Live update integration (§52): Btrfs subvolume snapshots can support snapshot-based atomic OS updates. A live update agent can create a read-only snapshot of the root subvolume before applying an update, making rollback trivial and zero-downtime. This makes Btrfs a natural fit for deployments that use snapshot-based atomic updates; on servers where ext4 or XFS is already in use, this advantage does not justify a migration.
Linux compatibility: Btrfs on-disk format is stable since Linux 3.14.

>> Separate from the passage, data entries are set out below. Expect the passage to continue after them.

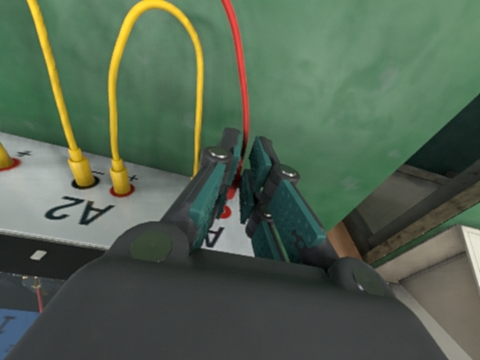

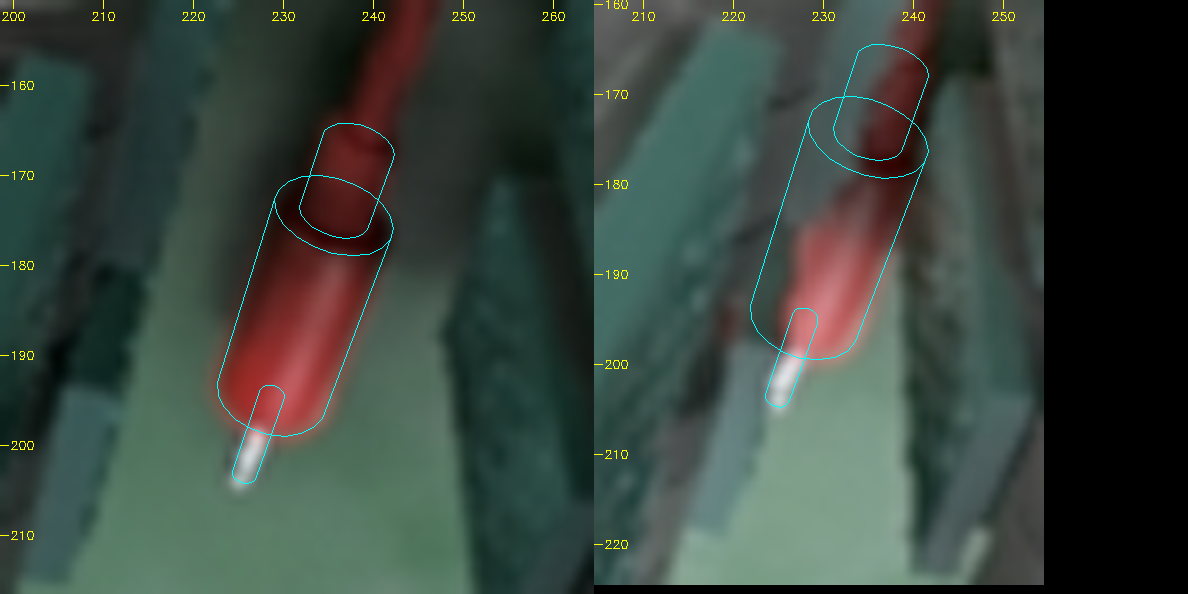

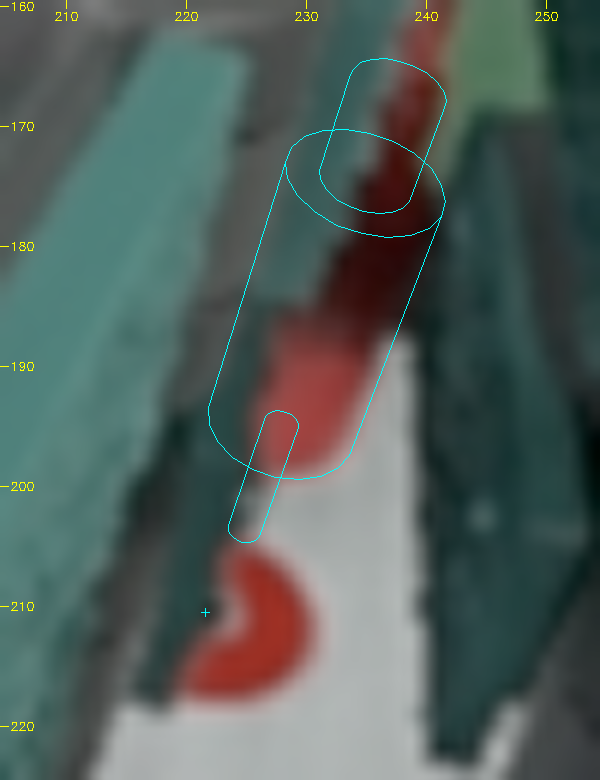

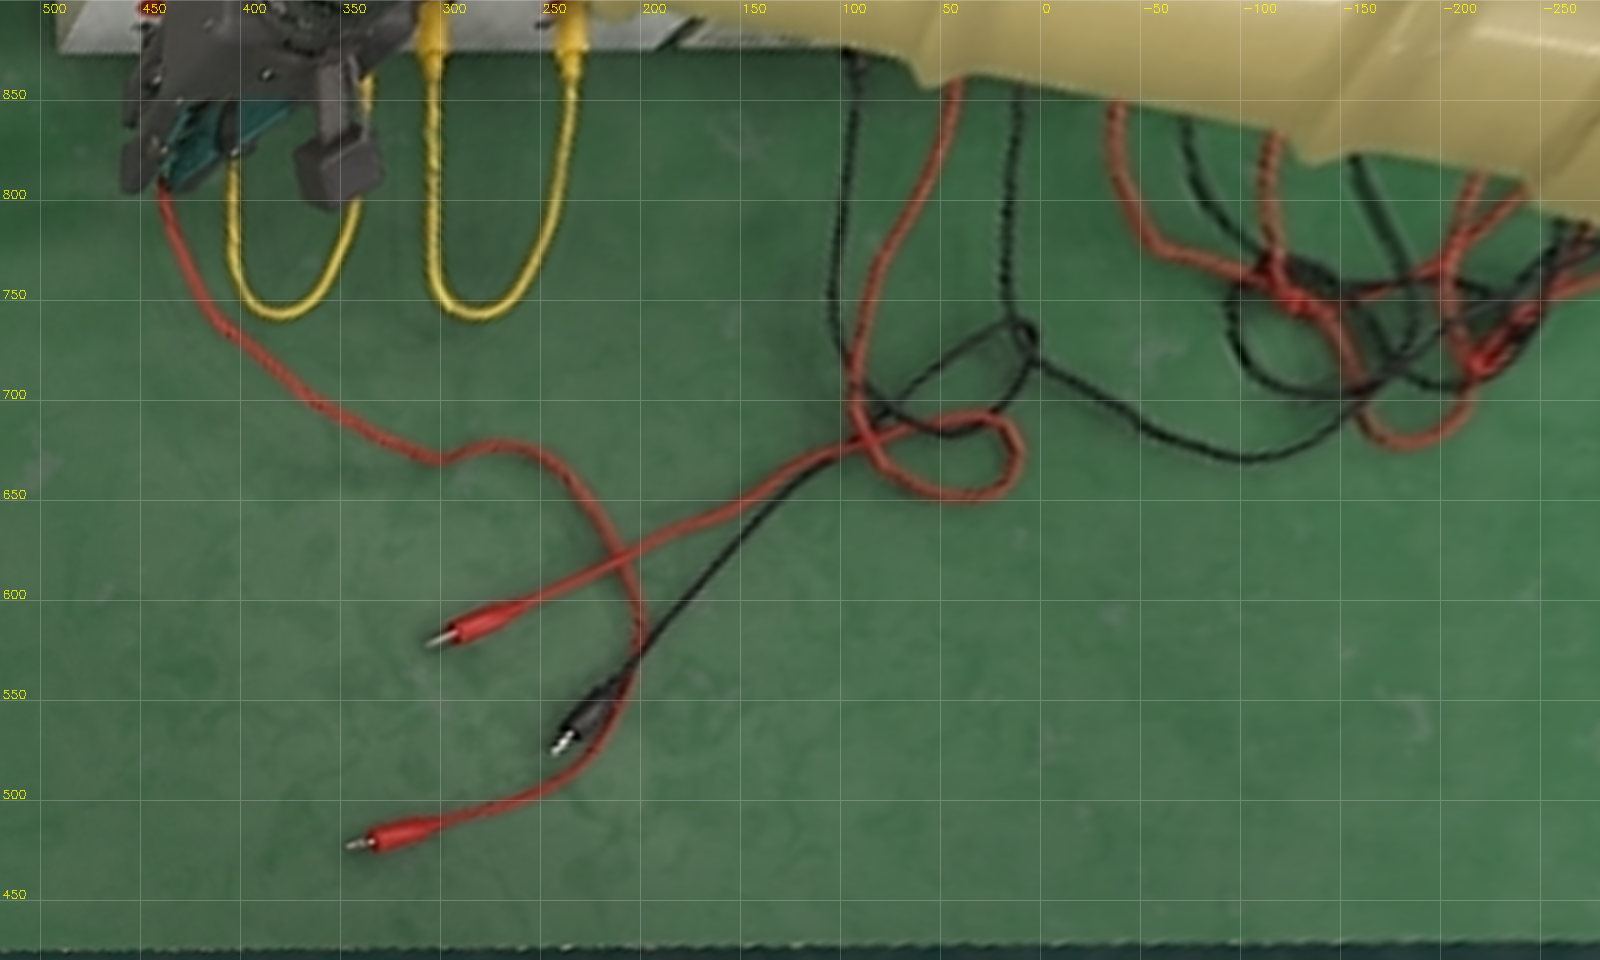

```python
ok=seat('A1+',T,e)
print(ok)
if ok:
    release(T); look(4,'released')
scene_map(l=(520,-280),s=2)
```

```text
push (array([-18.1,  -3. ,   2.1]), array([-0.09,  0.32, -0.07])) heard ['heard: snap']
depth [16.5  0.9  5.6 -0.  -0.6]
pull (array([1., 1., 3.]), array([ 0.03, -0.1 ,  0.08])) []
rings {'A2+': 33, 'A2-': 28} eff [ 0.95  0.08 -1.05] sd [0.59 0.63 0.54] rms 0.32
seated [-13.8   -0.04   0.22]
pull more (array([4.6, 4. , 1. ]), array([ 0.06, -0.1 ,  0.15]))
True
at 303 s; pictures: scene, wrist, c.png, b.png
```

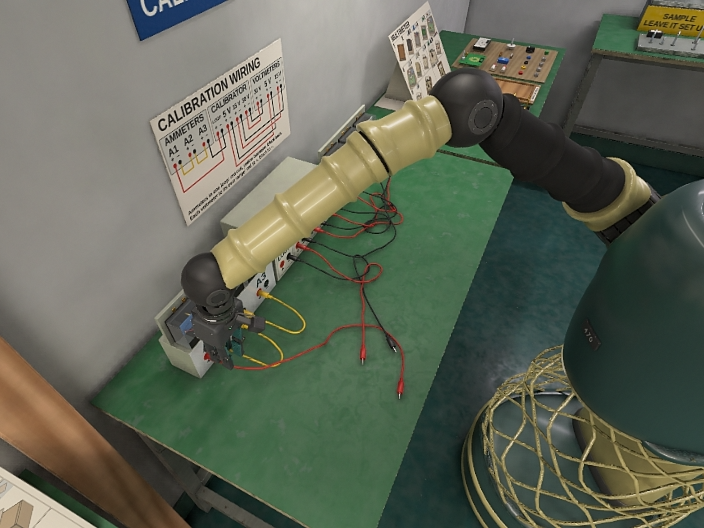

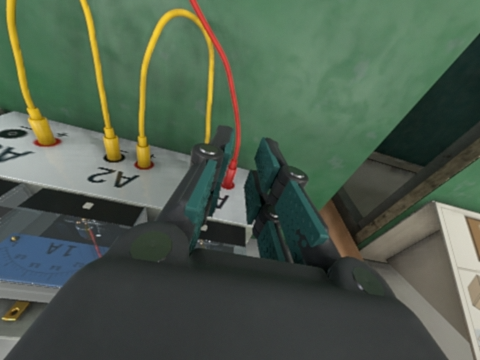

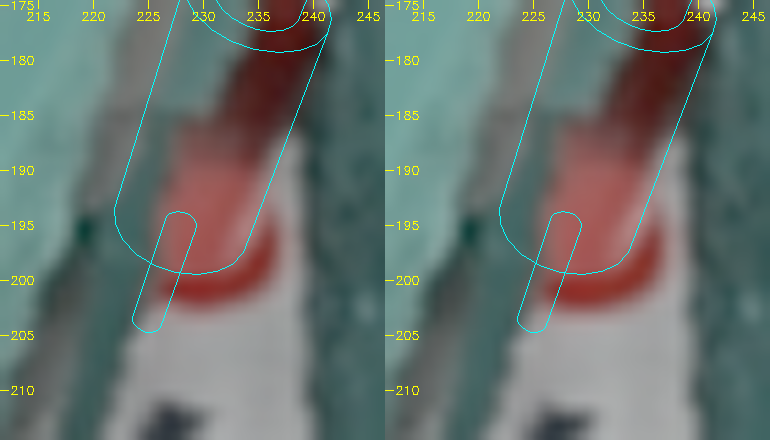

ISLE's Btrfs driver is wire-compatible with Linux's. Volumes created on Linux
are mountable by ISLE. Feature detection uses the incompat_flags superblock
field; the driver rejects mount if any unknown INCOMPAT bit is set.
Limitations documented:
- RAID 5/6: write-hole not fixed upstream as of Linux 6.9. Use RAID 1 or
RAID 10 for redundant server volumes.
- nodatacow files cannot have checksums. Applications that disable CoW for
performance must accept no data integrity checking on those files.
- Very large directories (>1M entries) have worse performance than XFS due to
CoW overhead on directory mutations.
35.4 Removable Media and Interoperability Filesystems
These filesystem drivers serve interoperability with Windows, macOS, and removable media standards. They are not consumer-specific — embedded systems, edge nodes, and industrial devices also use FAT/exFAT/NTFS for removable storage interoperability.
35.4.1 exFAT
Use case: SDXC (SD cards >32 GB) mandates exFAT per JEDEC SD specification. USB flash drives commonly use exFAT. Required for read/write interop with Windows and macOS systems.

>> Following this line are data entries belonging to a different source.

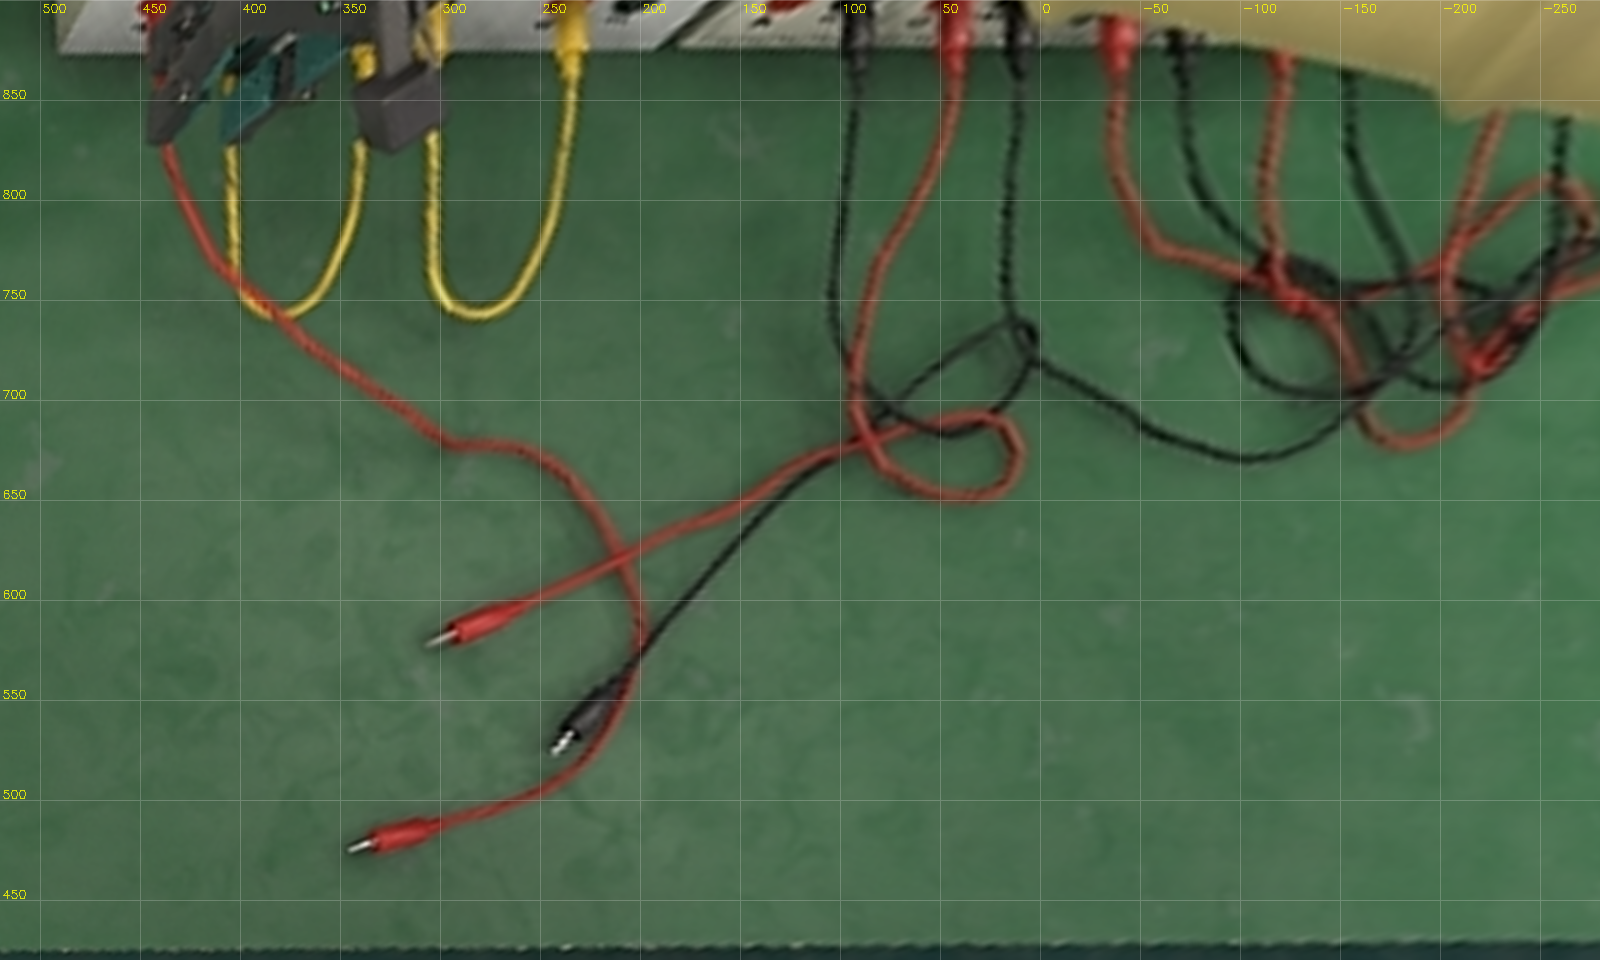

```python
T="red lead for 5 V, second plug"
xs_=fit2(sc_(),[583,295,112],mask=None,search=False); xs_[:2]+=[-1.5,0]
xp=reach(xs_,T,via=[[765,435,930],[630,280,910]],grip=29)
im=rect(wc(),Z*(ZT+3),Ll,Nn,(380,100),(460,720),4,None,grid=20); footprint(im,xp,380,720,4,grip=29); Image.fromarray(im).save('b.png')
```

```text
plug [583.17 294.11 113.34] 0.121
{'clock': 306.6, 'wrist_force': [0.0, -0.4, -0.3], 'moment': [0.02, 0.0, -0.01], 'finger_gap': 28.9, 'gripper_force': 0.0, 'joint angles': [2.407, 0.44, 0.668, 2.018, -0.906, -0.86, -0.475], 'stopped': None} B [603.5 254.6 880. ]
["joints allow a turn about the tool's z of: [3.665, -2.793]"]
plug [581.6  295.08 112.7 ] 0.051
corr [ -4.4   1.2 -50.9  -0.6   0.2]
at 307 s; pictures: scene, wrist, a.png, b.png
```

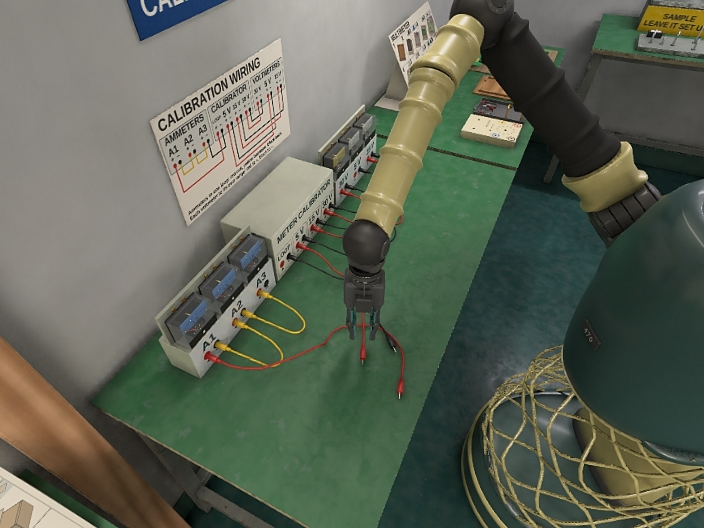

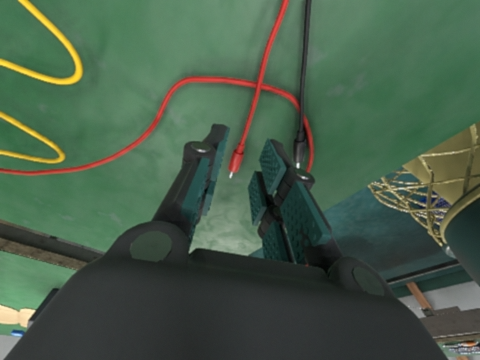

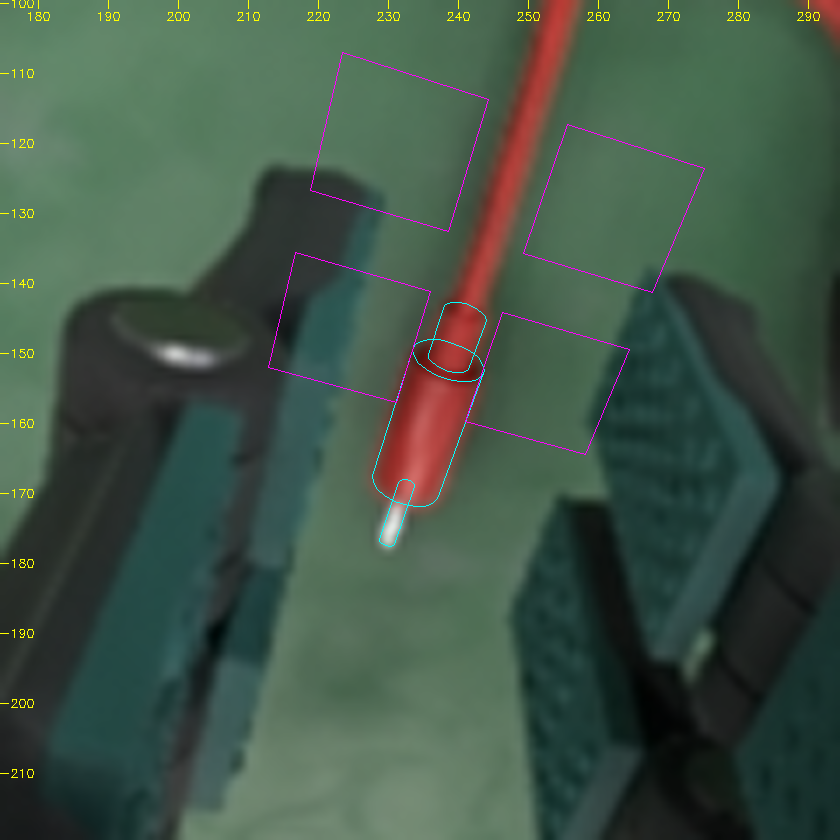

Tier: Tier 1 (in-kernel driver).
Implementation: exFAT on-disk format. Microsoft opened the exFAT specification
in 2019 (no licensing encumbrance). ISLE implements a native kernel exFAT driver.
Alternatively, exfatprogs via FUSE may be used for initial phases.
Compatibility: Read/write. Files up to 16 EiB. Directory entries use UTF-16. Volume label, timestamps with UTC offset. No journaling (power-loss may corrupt).
35.4.2 NTFS
Use case: External drives shared with Windows installations. Common on USB hard drives purchased pre-formatted.
Tier: Tier 1 (in-kernel ntfs3 driver; merged upstream Linux 5.15).
Implementation: ISLE's ntfs3 driver is based on the upstream Linux ntfs3 implementation by Paragon Software Group. Provides full read/write support including NTFS compression, sparse files, and hard links. Does not support Windows-only features (Alternate Data Streams in the mount namespace, reparse points for Windows symlinks) — these return errors on access.
Linux compatibility: Wire-compatible with Linux ntfs3. Volumes created on Linux NTFS are mountable by ISLE.
35.4.3 APFS (Read-Only)
Use case: External drives from macOS systems. Low priority (few Linux/ISLE users have APFS volumes to access).
Tier: Userspace FUSE driver (not in-kernel).
Implementation: Read-only access via FUSE-based driver. No write support (APFS volume metadata format is proprietary; write support risks corruption).